Et il existe de nombreuses autres causes de démence.
L'important,
c'est que la démence n'est pas la même chose que la maladie d'Alzheimer
et que quiconque prétend le contraire fait preuve d'une
irresponsabilité flagrante, qu'il s'agisse d'un médecin, d'une
infirmière, d'un travailleur humanitaire ou d'un employé d'une
entreprise pharmaceutique.
Le scandale de la démence/maladie
d'Alzheimer est l'un des plus grands scandales médicaux de l'histoire et
je soupçonne que les politiques actuelles exposent les médecins, les
hôpitaux et les laboratoires à la plus grande action collective de
l'histoire de la médecine.
En raison de l'ignorance et de la
négligence des médecins, et à cause de la désinformation délibérée
diffusée par une combinaison mortelle de compagnies pharmaceutiques et
d'organismes caritatifs spécialisés, des centaines de milliers de
patients ont reçu un diagnostic par défaut de maladie d'Alzheimer sans
qu'aucune enquête appropriée n'ait jamais été menée.
Le problème
sous-jacent et caché est que la politique médicale relative à la
classification, au diagnostic et au traitement de la démence est définie
et orientée par les laboratoires pharmaceutiques, qui contrôlent le
système de santé depuis plusieurs années et qui gèrent la médecine de
manière à servir au mieux leurs propres intérêts commerciaux. Cela
signifie inciter les médecins à poser des diagnostics commercialement
avantageux, puis promouvoir et vendre de grandes quantités de
médicaments coûteux et rentables, mais souvent largement inefficaces.

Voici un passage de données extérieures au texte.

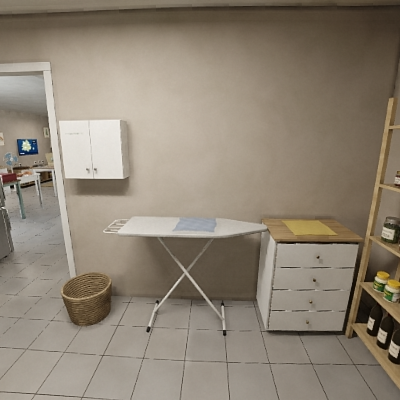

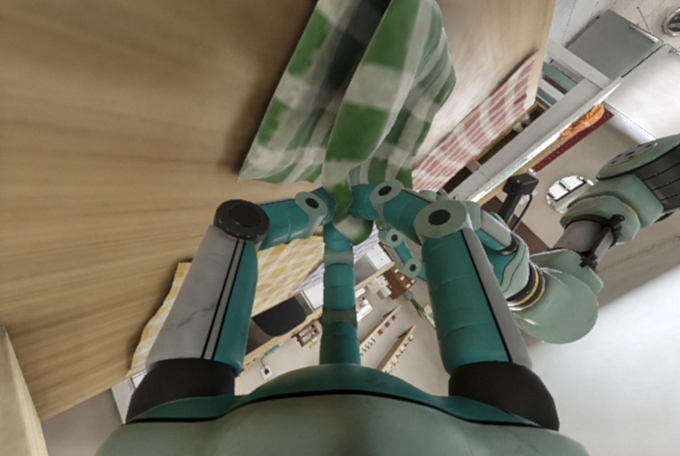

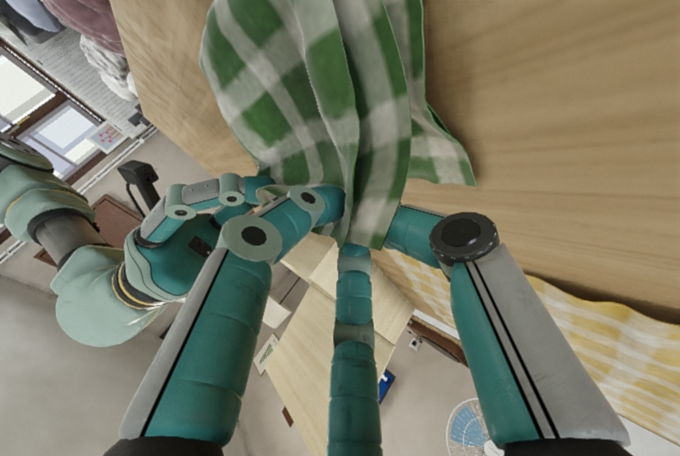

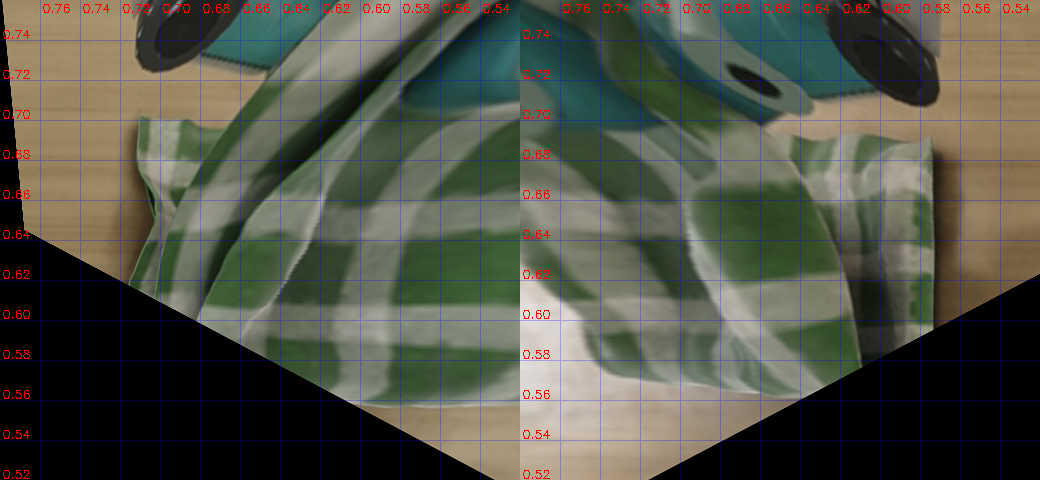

(Faire des profits est, bien sûr, l'objectif principal.) raison d'être de l'industrie pharmaceutique. Le corps médical, qui s'est vendu à l'industrie pharmaceutique, est bien plus coupable.
Je
reviendrai dans un instant sur la question de la démence, mais je dois
faire une petite digression ici pour souligner que ce n'est évidemment
pas seulement dans le diagnostic et le traitement de la démence que les
sociétés pharmaceutiques ont établi des principes avantageux.
L'augmentation
massive du nombre d'enfants diagnostiqués comme asthmatiques est une
conséquence directe de la propagande des laboratoires pharmaceutiques.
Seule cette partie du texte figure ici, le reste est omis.